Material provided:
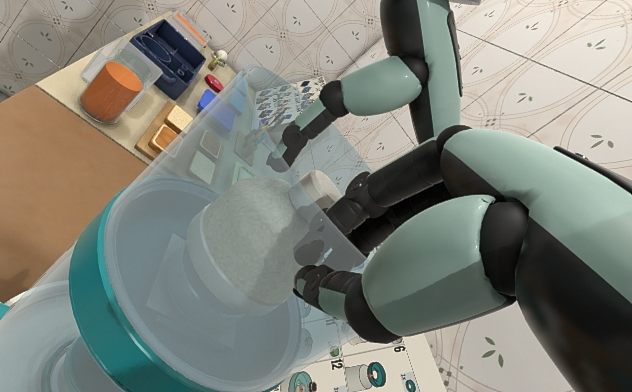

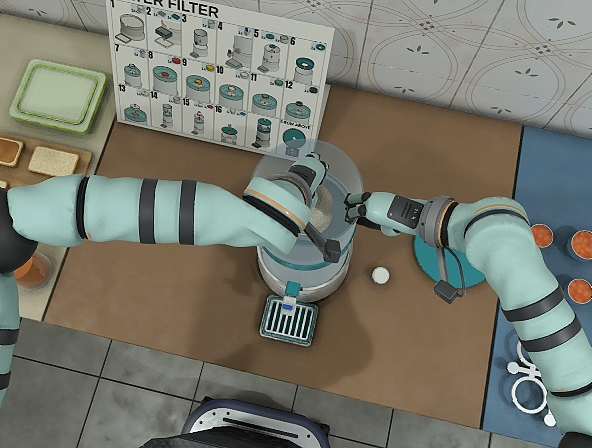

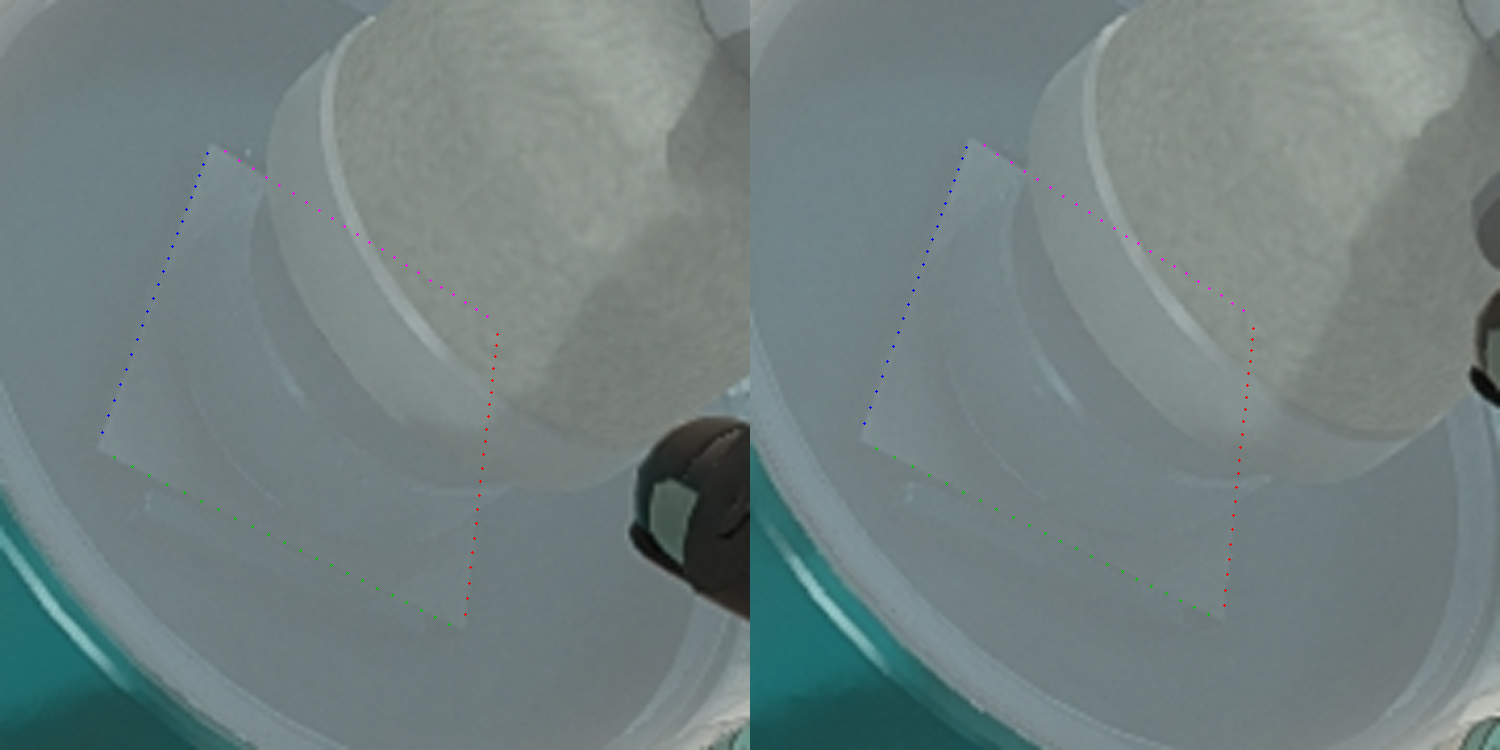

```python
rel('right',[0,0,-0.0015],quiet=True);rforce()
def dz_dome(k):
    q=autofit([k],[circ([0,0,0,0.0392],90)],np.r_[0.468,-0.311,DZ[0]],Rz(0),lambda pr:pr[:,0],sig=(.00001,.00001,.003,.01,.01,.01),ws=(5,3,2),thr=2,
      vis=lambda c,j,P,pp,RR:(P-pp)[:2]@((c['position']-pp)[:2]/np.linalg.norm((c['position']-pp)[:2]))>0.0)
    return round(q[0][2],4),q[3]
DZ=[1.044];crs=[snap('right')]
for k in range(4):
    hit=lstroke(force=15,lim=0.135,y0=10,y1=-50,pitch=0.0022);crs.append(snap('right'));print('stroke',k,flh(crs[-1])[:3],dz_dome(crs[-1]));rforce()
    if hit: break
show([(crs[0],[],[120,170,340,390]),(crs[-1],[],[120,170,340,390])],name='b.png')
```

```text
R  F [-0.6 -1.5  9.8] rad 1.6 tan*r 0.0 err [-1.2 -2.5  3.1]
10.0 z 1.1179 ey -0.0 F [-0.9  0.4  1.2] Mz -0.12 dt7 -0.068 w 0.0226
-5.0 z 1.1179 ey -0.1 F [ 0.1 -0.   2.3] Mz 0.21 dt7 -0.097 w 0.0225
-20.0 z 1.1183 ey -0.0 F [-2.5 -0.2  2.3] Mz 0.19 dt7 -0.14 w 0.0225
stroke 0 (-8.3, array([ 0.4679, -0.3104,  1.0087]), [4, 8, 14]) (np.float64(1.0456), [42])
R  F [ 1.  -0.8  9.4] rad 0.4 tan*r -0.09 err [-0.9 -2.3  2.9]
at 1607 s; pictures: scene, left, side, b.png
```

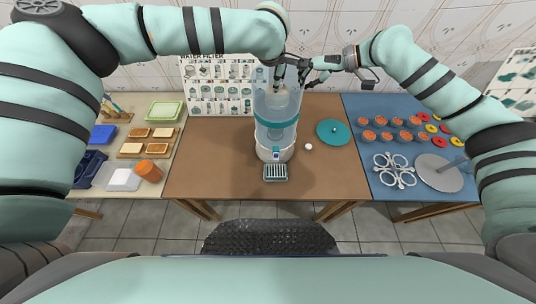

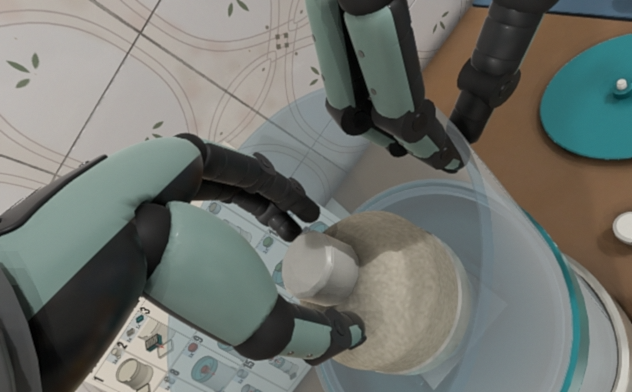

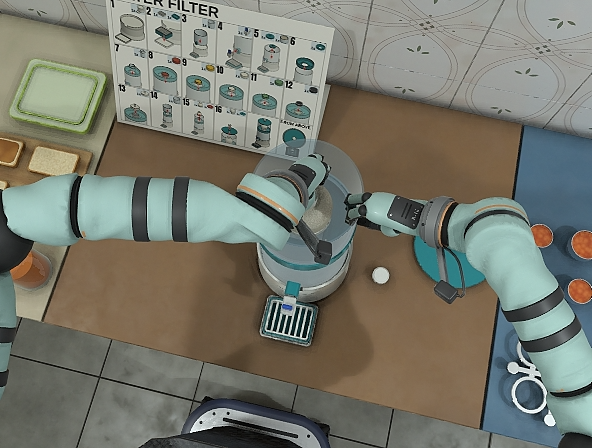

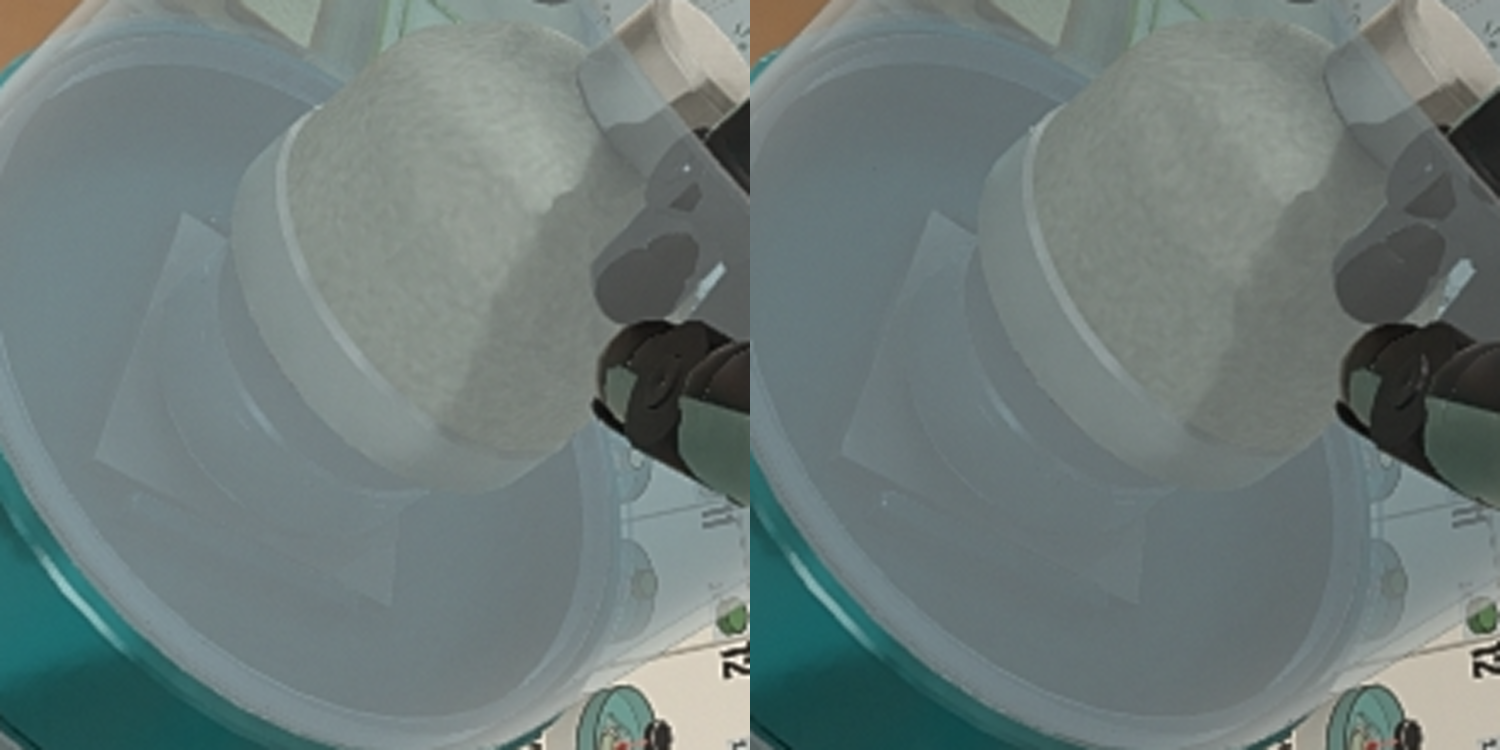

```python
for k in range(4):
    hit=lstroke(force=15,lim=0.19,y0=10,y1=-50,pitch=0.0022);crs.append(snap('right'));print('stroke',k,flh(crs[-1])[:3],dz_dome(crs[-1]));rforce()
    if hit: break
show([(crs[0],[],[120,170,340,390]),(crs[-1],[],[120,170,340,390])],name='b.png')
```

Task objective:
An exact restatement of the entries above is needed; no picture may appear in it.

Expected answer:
```python
rel('right',[0,0,-0.0015],quiet=True);rforce()
def dz_dome(k):
    q=autofit([k],[circ([0,0,0,0.0392],90)],np.r_[0.468,-0.311,DZ[0]],Rz(0),lambda pr:pr[:,0],sig=(.00001,.00001,.003,.01,.01,.01),ws=(5,3,2),thr=2,
      vis=lambda c,j,P,pp,RR:(P-pp)[:2]@((c['position']-pp)[:2]/np.linalg.norm((c['position']-pp)[:2]))>0.0)
    return round(q[0][2],4),q[3]
DZ=[1.044];crs=[snap('right')]
for k in range(4):
    hit=lstroke(force=15,lim=0.135,y0=10,y1=-50,pitch=0.0022);crs.append(snap('right'));print('stroke',k,flh(crs[-1])[:3],dz_dome(crs[-1]));rforce()
    if hit: break
show([(crs[0],[],[120,170,340,390]),(crs[-1],[],[120,170,340,390])],name='b.png')
```

```text
R  F [-0.6 -1.5  9.8] rad 1.6 tan*r 0.0 err [-1.2 -2.5  3.1]
10.0 z 1.1179 ey -0.0 F [-0.9  0.4  1.2] Mz -0.12 dt7 -0.068 w 0.0226
-5.0 z 1.1179 ey -0.1 F [ 0.1 -0.   2.3] Mz 0.21 dt7 -0.097 w 0.0225
-20.0 z 1.1183 ey -0.0 F [-2.5 -0.2  2.3] Mz 0.19 dt7 -0.14 w 0.0225
stroke 0 (-8.3, array([ 0.4679, -0.3104,  1.0087]), [4, 8, 14]) (np.float64(1.0456), [42])
R  F [ 1.  -0.8  9.4] rad 0.4 tan*r -0.09 err [-0.9 -2.3  2.9]
at 1607 s; pictures: scene, left, side, b.png
```





```python
for k in range(4):
    hit=lstroke(force=15,lim=0.19,y0=10,y1=-50,pitch=0.0022);crs.append(snap('right'));print('stroke',k,flh(crs[-1])[:3],dz_dome(crs[-1]));rforce()
    if hit: break
show([(crs[0],[],[120,170,340,390]),(crs[-1],[],[120,170,340,390])],name='b.png')
```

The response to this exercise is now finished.